Todos los días hacían el mismo trayecto. Pero para Ninon no era exactamente el mismo. La ruta era idéntica, claro. Es cierto también que las casas no cambiaban de lugar y que conocía a todas las personas que regularmente se subían. Sin embargo, el paisaje variaba. Cada día los pasajeros traían consigo un día más sobre los hombros, un día más en el alma. Y a Ninon la subyugaba adivinar esas andanzas.

A aquella mujer, por ejemplo, esta semana le fue bien. Ninon descubre que se le ha posado un destello de malicia en las pupilas y que con dificultad controla una sonrisa que insiste en instalarse en sus labios. Cambió el color de su pelo. Ahora lo tiene más rojizo. Ha sido un acierto, confirma Ninon: su rostro se realza en el magnífico marco que ha elegido, sus ojos bailan descarados y la boca parece que se le quisiera escapar.

Dos asientos más atrás, en diagonal, va un hombre joven de ojos viejos aferrado a su maletín como un náufrago a un madero.
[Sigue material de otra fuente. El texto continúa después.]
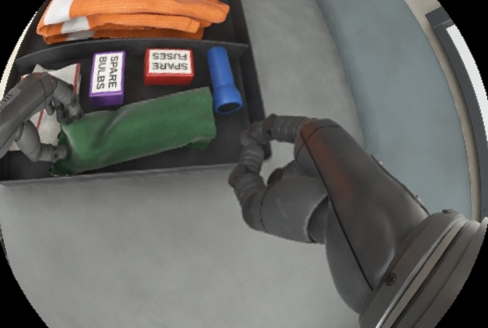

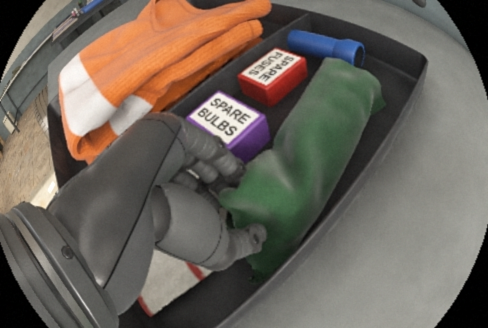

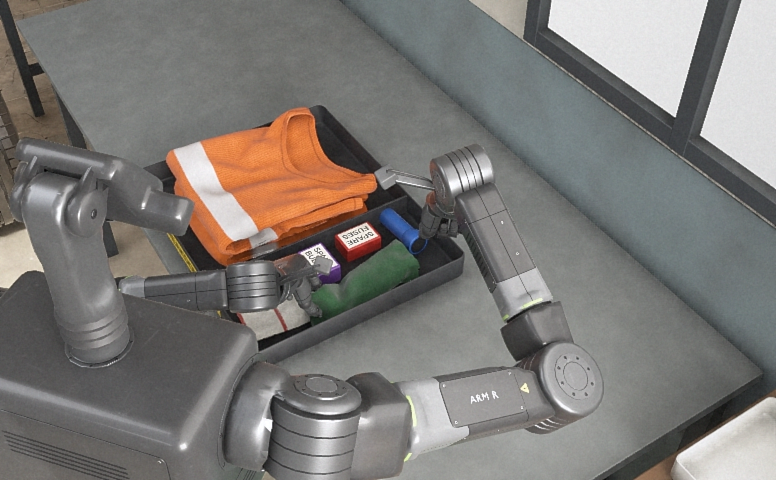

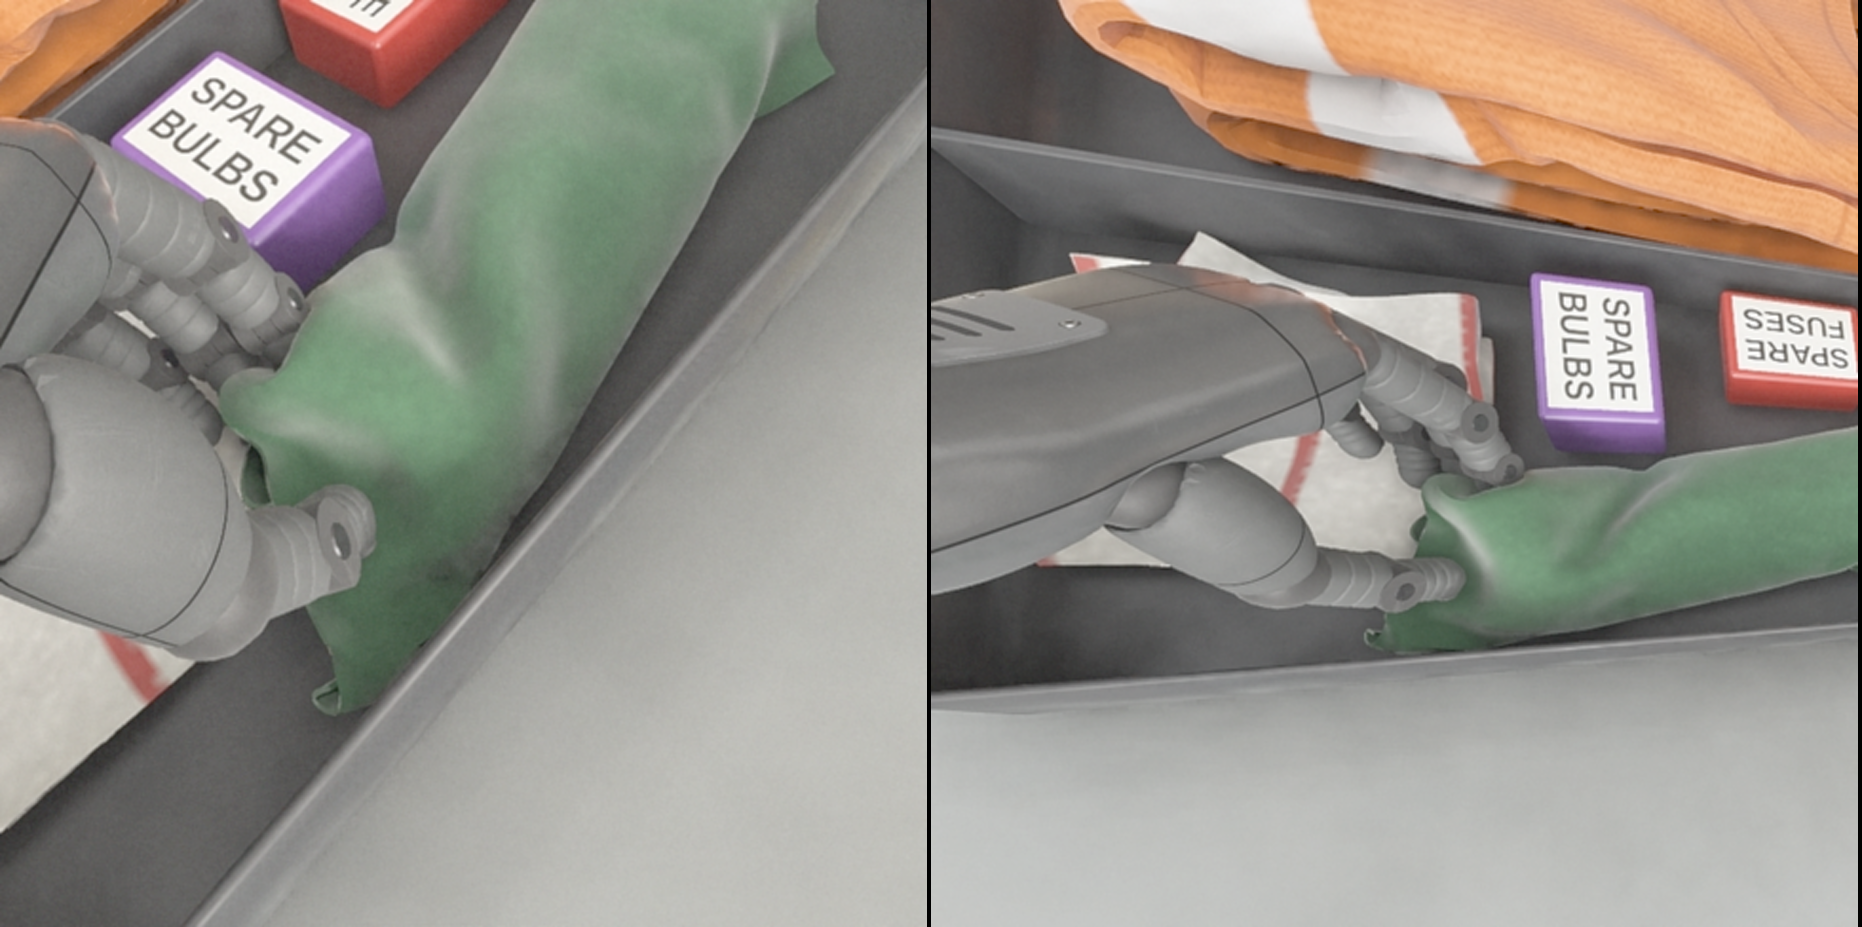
A la bajada se peinará con mano decidida. Arreglarse el mechón que le cae sobre la frente se ha vuelto una cábala, un mágico rito que le certifica que este día sí le va a ir bien vendiendo seguros.

Ninon descubre a la que ahora es colorina, regalarle el asomo de una sonrisa al hombre del maletín gastado. Y él le responde, con una mirada firme y felina, como si dijera tú serás mía. En un arranque de timidez y culpa, la del pelo arrebatado se acomoda la falda buscando una excusa para desviar la mirada. De seguro que su novio se hubiera enojado si la hubiera visto en su flirteo. Aunque quizás no (suspira con alivio o más bien decepción), porque en realidad su novio ni teniéndola delante, la mira. ¿Cuándo dejó de mirarla? Su novio ni siquiera ha notado que desde hace un tiempo anda más encendida. Sí, su pelo no es ninguna casualidad. Ella está ardiendo por dentro y por fuera.

Romualda le da unas palmadas en el muslo a la ensimismada Ninon avisándole del próximo paradero donde deben descender. Es raro, pero a Ninon le da cierta nostalgia que el viaje se termine, como si en vez de llegar a las cercanías del lugar donde trabaja, dejara a sus amigos para irse a otro país. De hecho, si no fuera ridículo, Ninon sacaría un pañuelo para hacerles señas y despedirse. A cambio, se consuela con decirles bajito y disimuladamente, hasta mañana.